Counter-offers are not enough. Why you need a building contract
03/05/2019
Although it is common practice for parties to commence construction works whilst the contract terms are still being negotiated, this presents significant risks, for both contractors and subcontractors. The recent decision of the Supreme Court of New South Wales in Boss Constructions (NSW) Pty Ltd v Rohrig (NSW) Pty Ltd [2019] NSWSC 374 reinforces the importance of having a binding contract in place prior to commencing any works.
Although it is common practice for parties to commence construction works whilst the contract terms are still being negotiated, this presents significant risks, for both contractors and subcontractors. The recent decision of the Supreme Court of New South Wales in Boss Constructions (NSW) Pty Ltd v Rohrig (NSW) Pty Ltd [2019] NSWSC 374 reinforces the importance of having a binding contract in place prior to commencing any works.
It is important that a valid and binding contract be in place prior to the parties commencing any works, failing which:
- there is uncertainty as to the rights and obligations of each party;
- there is a heightened risk of a dispute arising between the parties;
- the parties may be prevented from being able to make claims in contract; and
- contractors / subcontractors may be prevented from utilising the security of payment legislation.
At a minimum, works (even on a preliminary or Letter of Intent basis) should not be commenced an agreement is signed which addresses the agreed scope, duration of the arrangement and maximum cost.
Rohrig (NSW) Pty Ltd (Rohrig) was the design and construction contractor in respect of a performing arts centre at Penrith Anglican College in Orchard Hills, NSW. Boss Constructions Pty Ltd (Boss) undertook fabrication and supply of structural steel to Rohrig.
Over a period five months after acceptance of Boss’ tender, the parties negotiated the proposed terms of the contract, without executing a contract or indicating their acceptance of any of the various versions of terms which passed between them.

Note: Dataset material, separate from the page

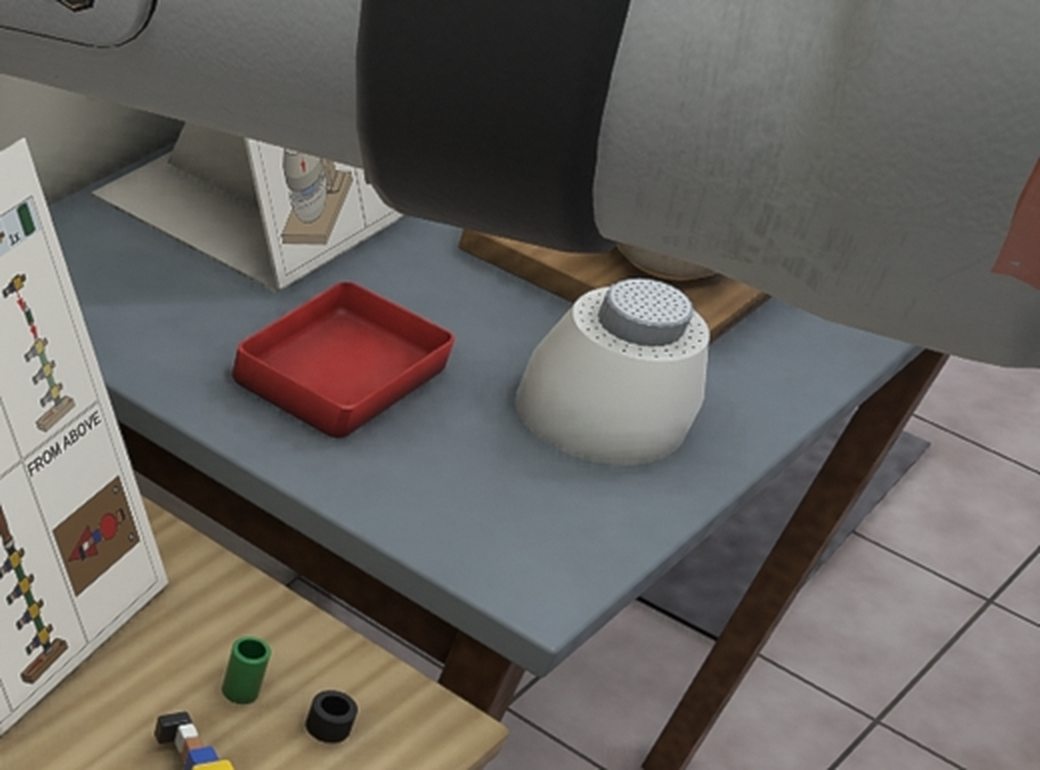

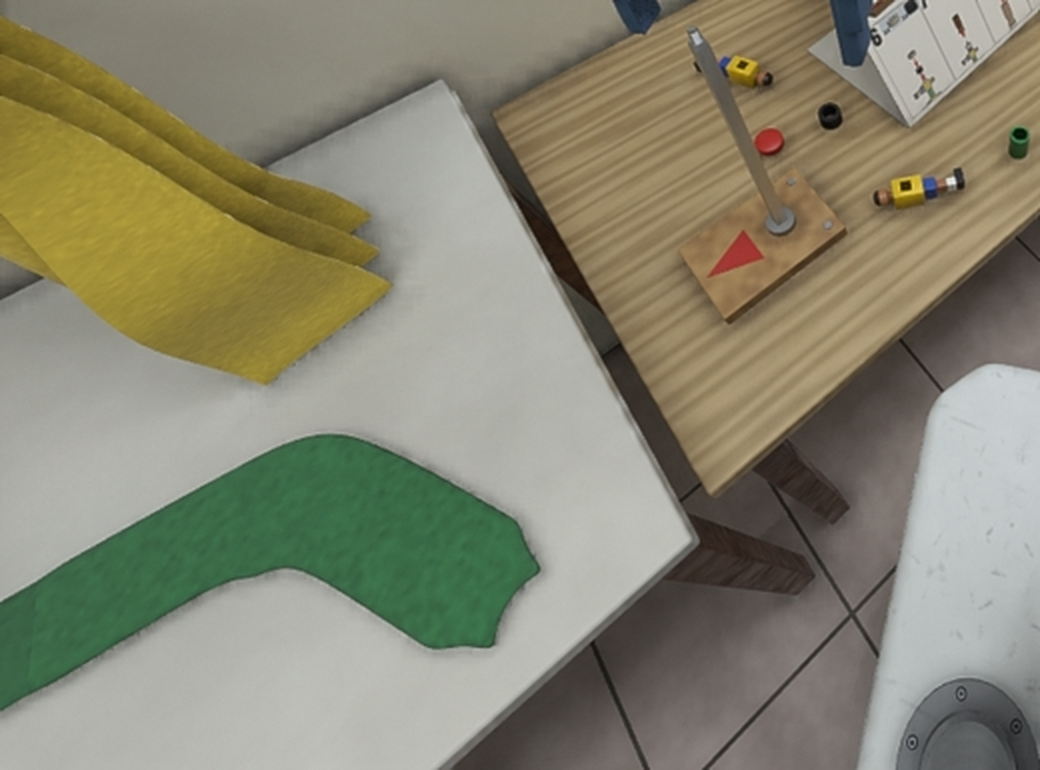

Notwithstanding that there was no executed contract, Boss supplied steel and submitted several payment claims to Rohrig. Some of these claims were paid.
Adjudication
Boss issued a payment claim pursuant to the Building and Construction Industry Security of Payment Act 1999 (NSW) (Act) for materials, acceleration costs and for extra steel tonnage. In response, Rohrig provided a payment schedule, scheduling $Nil to be paid to Boss. Boss made an adjudication application under the Act and was awarded a portion of the amount claimed, the adjudicator having found that the terms governing the relationship was a “Small Works Package” document issued by Boss.
Prior to the adjudication determination, Rohrig purported to terminate the contract.
Court Proceedings
Boss then commenced proceeding in the Supreme Court of New South Wales to recover the outstanding monies for works carried out and a termination fee of $200,000. Rohrig counterclaimed for breach of contract and claimed liquidated damages for Boss’ delay and loss of bargain damages in respect of the cost of engaging a third party to complete the contract. Each of Boss’ and Rohrig’s claims were made pursuant to different versions of the many contractual documents exchanged (yet unsigned) between the parties.
The Court determined that there was no contract between the parties at any point, that neither party had accepted any amendments or contractual document proffered by the other, and that neither party had acted as if there was a contract in place. As such, both parties’ claims were dismissed. Whilst both parties had alternative claims available to them, those claims were not prosecuted and therefore could not be considered by the Court.
This decision serves as a timely reminder of the importance of having a valid and binding contract in existence prior to commencing any works. Whilst negotiations may lead to a binding contract at some point in the future, that will not always be the case. The absence of a contract between the parties will likely lead to a dispute in relation to issues such as payment and variations which can be avoided by having contractual terms in place that govern those issues.
Whereas there is an exception to a construction contract having to be in writing,[i] at the very least there ought to be evidence of an offer, acceptance of that offer, and the passing of consideration (often monetary consideration) from one party to the other. Given the nature of construction projects, it is preferable for a contract to be wholly recorded in writing and properly executed to provide certainty to both parties as to the terms that govern the relationship between them. Whilst not ideal (nor without its own risks, particularly if agreed scope, term or value are exceeded) a properly drafted letter of intent (itself a contract) can provide some certainty where early works prior to conclusion of a complete contract, cannot be avoided.
[i] There are exceptions to this rule, for example in the Queensland Building and Construction Commission Act, s 67G, which applies to contracts for “building works”.